There is a way to confront this, which I have spoken about with Leader. We must have a discourse in Irish society whereby we confront our past. Somehow, we manage to put sexual abuse out of sight. We manage to "other" it to organisations. We also "other" it to individual perpetrators when, in fact, we need to somehow be able to facilitate victims being able to share what they are saying and walk beside them, holding their hands, as they name perpetrators. It should only take one. I am horrified by what I have heard today. It should only take one person for it to be believed and to trigger an investigation. We also need to strengthen the law on complicity in the context of people who knew or know about someone's actions and do not act. Mandatory reporting is clearly not enough, and it is confined to those who are in particular roles. There needs to be something else in place for when a person hears about something and does not act. That is shameful.

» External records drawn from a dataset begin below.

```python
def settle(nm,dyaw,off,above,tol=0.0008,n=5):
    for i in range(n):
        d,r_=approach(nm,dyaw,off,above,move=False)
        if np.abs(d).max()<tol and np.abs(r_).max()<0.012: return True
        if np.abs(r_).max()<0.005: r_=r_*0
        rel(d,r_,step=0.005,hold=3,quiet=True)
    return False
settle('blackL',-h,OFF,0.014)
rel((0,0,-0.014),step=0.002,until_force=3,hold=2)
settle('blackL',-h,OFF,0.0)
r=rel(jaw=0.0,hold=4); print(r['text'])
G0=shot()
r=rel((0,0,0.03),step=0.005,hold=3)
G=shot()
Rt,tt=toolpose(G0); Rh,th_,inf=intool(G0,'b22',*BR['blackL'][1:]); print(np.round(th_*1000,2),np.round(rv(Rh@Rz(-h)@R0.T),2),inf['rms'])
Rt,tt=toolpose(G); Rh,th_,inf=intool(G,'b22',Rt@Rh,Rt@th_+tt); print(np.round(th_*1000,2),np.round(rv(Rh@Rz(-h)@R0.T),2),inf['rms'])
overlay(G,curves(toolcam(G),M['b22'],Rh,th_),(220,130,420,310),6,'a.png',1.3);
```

These people are now in their 50s, 60s or whatever. Once people have that experience, they will be triggered and traumatised for the rest of their lives. The what-could-have-beens of trust and hope are eroded and broken. We can build supports around people to recover. We can build skills around them to believe and have hope and relationships thereafter. We can do that; it only takes a word to trigger it again. A bigger conversation needs to happen. I commend the Leader on this motion. I am glad for the cross-party support. We need this published, absolutely, but we also need a public inquiry.